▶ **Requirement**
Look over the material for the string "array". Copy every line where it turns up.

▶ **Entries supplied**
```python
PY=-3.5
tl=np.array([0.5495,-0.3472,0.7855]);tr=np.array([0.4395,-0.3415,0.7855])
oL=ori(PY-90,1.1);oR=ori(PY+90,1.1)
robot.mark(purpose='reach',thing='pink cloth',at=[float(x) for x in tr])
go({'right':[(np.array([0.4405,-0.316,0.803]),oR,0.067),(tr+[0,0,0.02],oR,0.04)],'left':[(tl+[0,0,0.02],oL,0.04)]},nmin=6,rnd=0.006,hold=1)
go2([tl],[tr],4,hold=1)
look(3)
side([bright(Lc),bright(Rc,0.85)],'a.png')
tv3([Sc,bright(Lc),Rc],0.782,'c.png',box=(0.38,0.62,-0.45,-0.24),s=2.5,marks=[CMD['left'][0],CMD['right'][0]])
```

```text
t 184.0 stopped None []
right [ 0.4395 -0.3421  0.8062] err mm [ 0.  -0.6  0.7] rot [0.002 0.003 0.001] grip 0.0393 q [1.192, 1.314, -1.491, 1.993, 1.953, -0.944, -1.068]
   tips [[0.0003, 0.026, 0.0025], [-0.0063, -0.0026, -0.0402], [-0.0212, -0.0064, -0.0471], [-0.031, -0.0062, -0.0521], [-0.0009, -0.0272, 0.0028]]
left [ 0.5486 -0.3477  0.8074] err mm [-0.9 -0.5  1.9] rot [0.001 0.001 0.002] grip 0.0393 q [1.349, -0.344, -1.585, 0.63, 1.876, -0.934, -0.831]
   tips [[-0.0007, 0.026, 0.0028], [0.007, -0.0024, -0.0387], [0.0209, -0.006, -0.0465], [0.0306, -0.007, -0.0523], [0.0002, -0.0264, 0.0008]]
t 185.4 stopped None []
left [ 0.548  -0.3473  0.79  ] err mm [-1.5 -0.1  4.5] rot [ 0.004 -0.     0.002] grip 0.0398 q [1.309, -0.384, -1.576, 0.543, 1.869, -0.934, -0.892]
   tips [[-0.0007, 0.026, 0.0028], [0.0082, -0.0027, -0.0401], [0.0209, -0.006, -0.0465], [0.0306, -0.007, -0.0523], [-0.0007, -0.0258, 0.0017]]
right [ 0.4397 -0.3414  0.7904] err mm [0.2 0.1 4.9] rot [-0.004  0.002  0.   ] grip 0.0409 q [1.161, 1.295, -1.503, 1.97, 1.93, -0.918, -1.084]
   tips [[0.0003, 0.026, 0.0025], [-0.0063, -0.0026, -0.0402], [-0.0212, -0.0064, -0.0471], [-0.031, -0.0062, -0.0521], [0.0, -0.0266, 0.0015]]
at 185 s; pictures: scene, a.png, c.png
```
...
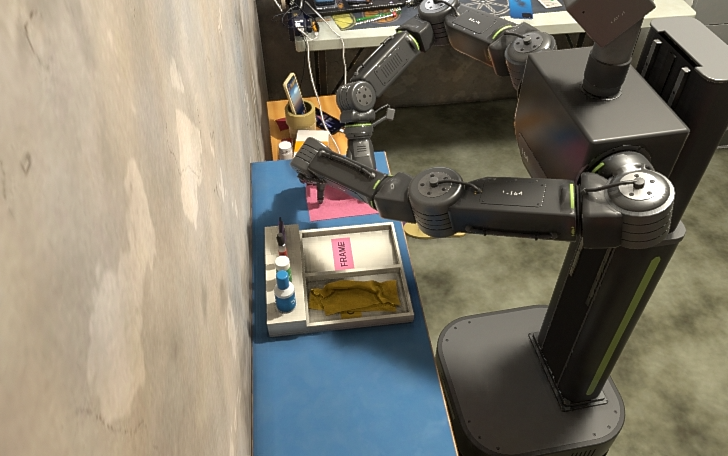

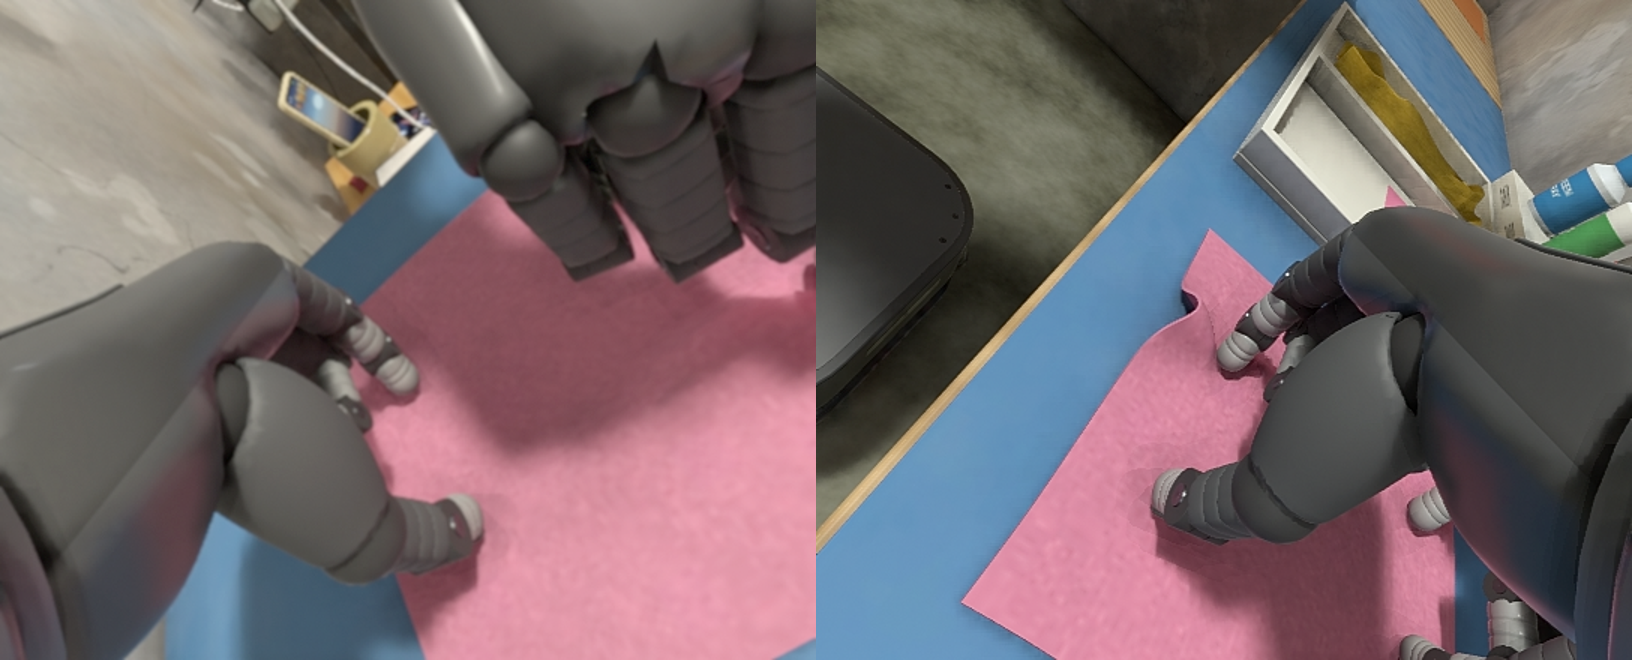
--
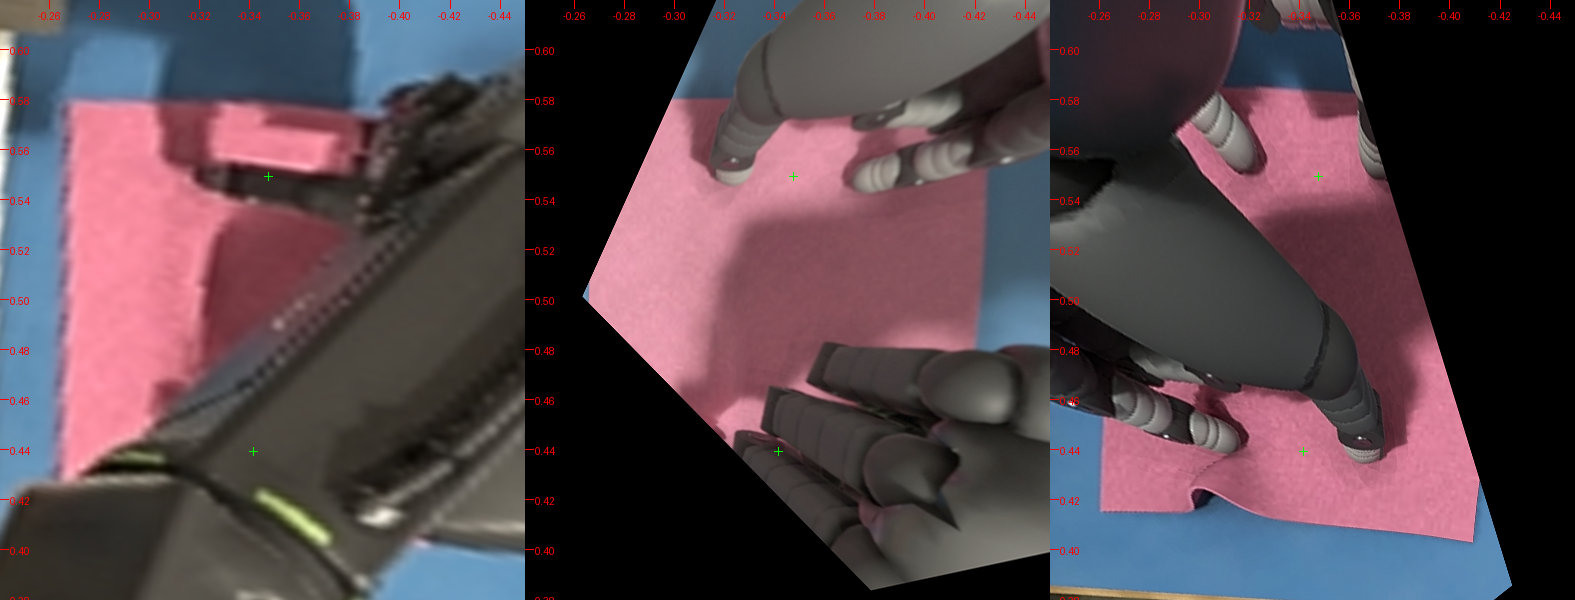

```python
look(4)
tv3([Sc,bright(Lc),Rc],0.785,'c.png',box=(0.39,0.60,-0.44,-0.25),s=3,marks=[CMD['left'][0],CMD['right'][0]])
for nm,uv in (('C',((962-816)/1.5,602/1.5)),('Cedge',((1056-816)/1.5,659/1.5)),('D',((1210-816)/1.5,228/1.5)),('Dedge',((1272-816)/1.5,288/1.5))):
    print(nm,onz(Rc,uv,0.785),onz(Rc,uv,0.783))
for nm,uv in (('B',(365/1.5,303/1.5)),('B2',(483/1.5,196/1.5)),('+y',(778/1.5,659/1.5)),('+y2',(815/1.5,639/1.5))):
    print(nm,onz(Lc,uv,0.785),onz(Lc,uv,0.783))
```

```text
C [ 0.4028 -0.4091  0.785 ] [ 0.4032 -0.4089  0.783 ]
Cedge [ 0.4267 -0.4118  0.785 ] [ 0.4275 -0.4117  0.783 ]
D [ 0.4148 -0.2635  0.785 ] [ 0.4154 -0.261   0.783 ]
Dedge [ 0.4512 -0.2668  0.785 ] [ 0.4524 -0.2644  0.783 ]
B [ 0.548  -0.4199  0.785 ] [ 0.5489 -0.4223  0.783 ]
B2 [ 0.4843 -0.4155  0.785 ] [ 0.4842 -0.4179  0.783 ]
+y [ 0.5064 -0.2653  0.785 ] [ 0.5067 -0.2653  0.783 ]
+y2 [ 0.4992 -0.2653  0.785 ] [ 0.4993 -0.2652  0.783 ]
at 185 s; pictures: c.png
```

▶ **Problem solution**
tl=np.array([0.5495,-0.3472,0.7855]);tr=np.array([0.4395,-0.3415,0.7855])
go({'right':[(np.array([0.4405,-0.316,0.803]),oR,0.067),(tr+[0,0,0.02],oR,0.04)],'left':[(tl+[0,0,0.02],oL,0.04)]},nmin=6,rnd=0.006,hold=1)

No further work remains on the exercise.